Teresa Joaquina de Jesus era filha de Antônio Martins Rodrigues e Joaquina Celestina de Jesus. Ele era um brasileiro de espírito desbravador, um bandeirante moderno, que, com sua esposa, procurava o sertão para conquistar terras para seus filhos. Vieram da região de Franca, onde venderam pequena propriedade de café e, fazendo uma viagem de cerca de trinta dias em carro de bois, trazendo gado e muares, atravessando matas e rios, chegaram e se instalaram na Fazenda Pinheiros, perto do Rio Turvo. O casal Antônio Martins e Joaquina Celestino tinha oito filhos: Antônio Martins Filho, Manoel Martins Rodrigues, Jerônimo Martins, Olegário Martins, Adelaide, Sinhá, Hipólita e Teresa, a felizarda que se casou com o bravo e empreendedor espanhol, Valentim Álvares, o fundador de Palestina.Três anos de casados, Valentim e Teresa sonham e manifestam este sonho de lançar as bases de uma cidade. Enquanto constituía sua família, aumentava neles este desejo de formar um lugar produtivo, aumentar sua propriedade e produzir.

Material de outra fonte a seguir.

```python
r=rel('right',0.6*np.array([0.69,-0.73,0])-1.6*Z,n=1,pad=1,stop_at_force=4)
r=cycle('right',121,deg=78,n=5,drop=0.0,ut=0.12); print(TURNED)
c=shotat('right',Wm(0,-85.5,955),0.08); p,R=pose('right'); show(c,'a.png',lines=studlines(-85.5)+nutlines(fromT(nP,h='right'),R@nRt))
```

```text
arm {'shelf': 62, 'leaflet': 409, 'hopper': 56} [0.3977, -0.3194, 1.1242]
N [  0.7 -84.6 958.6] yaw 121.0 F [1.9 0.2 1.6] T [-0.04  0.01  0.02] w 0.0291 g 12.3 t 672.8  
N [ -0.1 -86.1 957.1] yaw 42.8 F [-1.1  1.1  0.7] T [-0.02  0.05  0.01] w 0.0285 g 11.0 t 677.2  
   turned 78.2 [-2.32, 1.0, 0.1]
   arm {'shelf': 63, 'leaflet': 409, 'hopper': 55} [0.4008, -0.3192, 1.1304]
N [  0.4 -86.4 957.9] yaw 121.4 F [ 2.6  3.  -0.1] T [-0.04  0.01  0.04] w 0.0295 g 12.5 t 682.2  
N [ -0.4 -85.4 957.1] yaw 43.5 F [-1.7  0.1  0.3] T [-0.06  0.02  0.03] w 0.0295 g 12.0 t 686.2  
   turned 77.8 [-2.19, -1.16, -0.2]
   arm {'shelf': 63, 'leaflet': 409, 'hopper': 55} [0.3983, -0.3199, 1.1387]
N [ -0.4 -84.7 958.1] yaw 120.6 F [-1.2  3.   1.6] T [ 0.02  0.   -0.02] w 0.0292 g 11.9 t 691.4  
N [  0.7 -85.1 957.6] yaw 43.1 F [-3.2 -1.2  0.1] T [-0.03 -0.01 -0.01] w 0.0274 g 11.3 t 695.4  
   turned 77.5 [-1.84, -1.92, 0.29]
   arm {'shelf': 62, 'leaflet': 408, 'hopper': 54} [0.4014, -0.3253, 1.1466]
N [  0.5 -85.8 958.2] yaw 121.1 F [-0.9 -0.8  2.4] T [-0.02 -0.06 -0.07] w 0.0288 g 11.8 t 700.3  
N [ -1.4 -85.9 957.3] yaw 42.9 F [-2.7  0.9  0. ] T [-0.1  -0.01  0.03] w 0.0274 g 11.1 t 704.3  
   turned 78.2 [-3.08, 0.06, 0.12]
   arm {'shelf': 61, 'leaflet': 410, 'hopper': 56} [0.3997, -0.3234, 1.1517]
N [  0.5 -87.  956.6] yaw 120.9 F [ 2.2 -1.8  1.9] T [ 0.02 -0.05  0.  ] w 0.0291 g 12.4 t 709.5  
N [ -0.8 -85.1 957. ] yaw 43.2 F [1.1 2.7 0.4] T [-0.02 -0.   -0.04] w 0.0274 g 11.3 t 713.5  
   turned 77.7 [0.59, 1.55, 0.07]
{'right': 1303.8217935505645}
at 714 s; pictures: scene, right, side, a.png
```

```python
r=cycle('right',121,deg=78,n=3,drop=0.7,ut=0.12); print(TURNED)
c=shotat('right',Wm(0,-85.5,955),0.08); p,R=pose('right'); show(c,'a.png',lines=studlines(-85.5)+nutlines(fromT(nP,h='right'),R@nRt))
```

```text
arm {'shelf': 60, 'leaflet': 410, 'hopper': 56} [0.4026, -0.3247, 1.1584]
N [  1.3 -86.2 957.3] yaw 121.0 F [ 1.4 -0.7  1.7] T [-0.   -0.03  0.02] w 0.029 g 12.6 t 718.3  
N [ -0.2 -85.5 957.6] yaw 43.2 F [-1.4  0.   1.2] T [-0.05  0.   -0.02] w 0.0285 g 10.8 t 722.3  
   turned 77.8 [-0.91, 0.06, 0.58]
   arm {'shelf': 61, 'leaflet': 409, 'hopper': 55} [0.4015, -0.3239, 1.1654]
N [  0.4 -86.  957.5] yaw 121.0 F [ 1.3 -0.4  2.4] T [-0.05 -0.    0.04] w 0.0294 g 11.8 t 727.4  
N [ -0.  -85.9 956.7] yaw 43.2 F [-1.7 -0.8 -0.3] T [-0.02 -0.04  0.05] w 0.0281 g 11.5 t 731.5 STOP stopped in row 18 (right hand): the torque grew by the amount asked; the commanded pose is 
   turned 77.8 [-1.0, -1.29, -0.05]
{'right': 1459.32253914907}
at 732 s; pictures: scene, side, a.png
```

Da união entre Valentim e Teresa nasceram sete filhos, sendo que dois deles faleceram em criança, e os demais, cinco, são : Antônio Álvares Martins, Francisco Álvares Martins, Teotônio Álvares Martins, Valdemar Álvares Martins e Jupira Álvares Martins. O sobrenome Martins veio por afinidade com os avós maternos, família Antônio Martins Rodrigues.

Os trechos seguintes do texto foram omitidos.